Dhanurveda II

Zahid Paningrome
Chapter #4

Ruang Mimpi

Mimpi adalah dunia yang berdiri sendiri. Dia adalah dunia yang berbeda, tapi dianggap sama bagi sebagian orang. Mimpi mempunyai ruang dan waktu yang serupa—tapi tidak sama. Mimpi bisa memberikanmu narasi soal hidup orang lain atau dirimu sendiri di tempat, waktu, dan keadaan yang berbeda. Mimpi bisa menjadi isyarat dan firasat. Isyarat untuk orang lain, firasat untuk diri sendiri atau sebaliknya. 

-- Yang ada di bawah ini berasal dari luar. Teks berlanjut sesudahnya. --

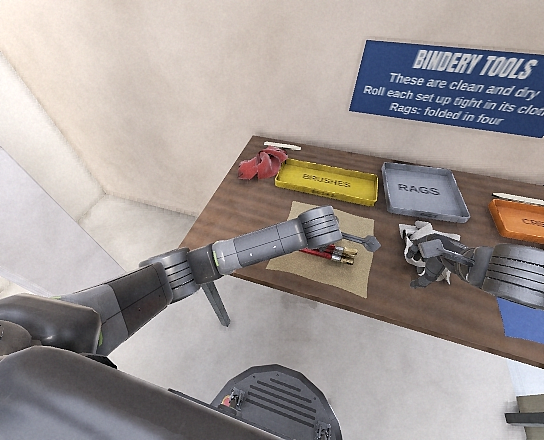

Kita pernah memimpikan orang yang bahkan tidak kita kenal—belum pernah kita temui. Tapi kita merasa tidak asing dengan sosok itu. Ada yang bilang terjadinya mimpi karena kita terlalu keras memikirkan sesuatu, yang terkait dalam mimpi kita. Tapi kita pasti pernah memimpikan seseorang yang tidak pernah terpikirkan sama sekali, entah teman atau seorang kenalan. Tiba-tiba ia hadir dalam mimpimu, meski semalam—sebelum tidur kamu bahkan tidak terpikirkan sosoknya.

Mimpi bisa mengalami ketidak-teraturan, biasanya dialami oleh orang-orang normal. Mereka mengaku tidak mampu dengan jelas mengingat mimpi secara utuh atau tidak sanggup melihat siapa yang berada dalam mimpi malamnya. Kaum The Gift mampu memanipulasi ketidak-teraturan itu. Dalam kecenderungan yang ada di dalam sebuah mimpi, biasanya mereka mengendalikan hanya dengan pikiran. Mereka mampu memilih—antara menghentikan, melanjutkan atau menggantinya dengan mimpi lain.

Dalam konsep tata ruang mimpi, hanya orang-orang terpilih yang sanggup menembus hingga tingkat ketiga—tingkatan mimpi paling akhir. Biasanya mereka yang masuk dalam ranah itu, bisa merasakan mimpi di dalam mimpinya sendiri. Konsep tata ruang mimpi ketiga ini sanggup membuat orang masuk ke dalam tatanan tiga ruang mimpi yang lebih dalam. Dan untuk masuk ke sana, seorang dengan kemampuan The Gift pun belum tentu bisa kembali. Mereka akan terjebak di dalam mimpinya sendiri atau bahkan di dalam mimpi orang lain.

Di kehidupan nyata, orang itu akan mengalami tidur panjang. Ia akan dikira mati padahal jantungnya masih berdetak dan ia masih bisa bernapas. Seluruh organ tubuhnya masih berjalan dengan baik. Tidur panjang yang entah sampai kapan, tidak ada yang sanggup membangunkan bahkan dengan pukulan seorang petinju juara dunia. Ia hanya bisa dibangunkan oleh orang lain yang mampu masuk ke tatanan ketiga mimpi—itu pun dengan catatan orang itu mampu mencari seseorang yang harus diselamatkan di dalam dunia mimpi yang mempunyai banyak percabangan ruang—seperti pohon cemara yang rindang.

Dalam tatanan ruang mimpi kedua, seseorang akan mengalami loncatan mimpi. Ia merasa sudah terbangun dari mimpinya, padahal itu masih bagian dari mimpinya sendiri. Apa yang dialami Mara adalah hal yang tidak terduga, ia berada dalam tata ruang kedua namun dalam posisi dan keadaan terbangun di tempat berbeda. Hanya ada dua kemungkinan dari kejadian itu—seorang yang benar-benar ahli. Yang mampu meretas mimpi atau meretas waktu.

Mimpi bisa memengaruhi kehidupan normal yang terjadi saat ini, kemungkinan itu bisa terjadi jika ada seseorang yang dengan sengaja meretas mimpi dan membelokkannya pada tatanan ruang yang lain. Orang-orang ini disebut peretas, ia mampu memanipulasi waktu. Dari mengubahnya, memundurkan keterangan waktu dan memajukannya hingga entah ke masa apa—di tahun berapa.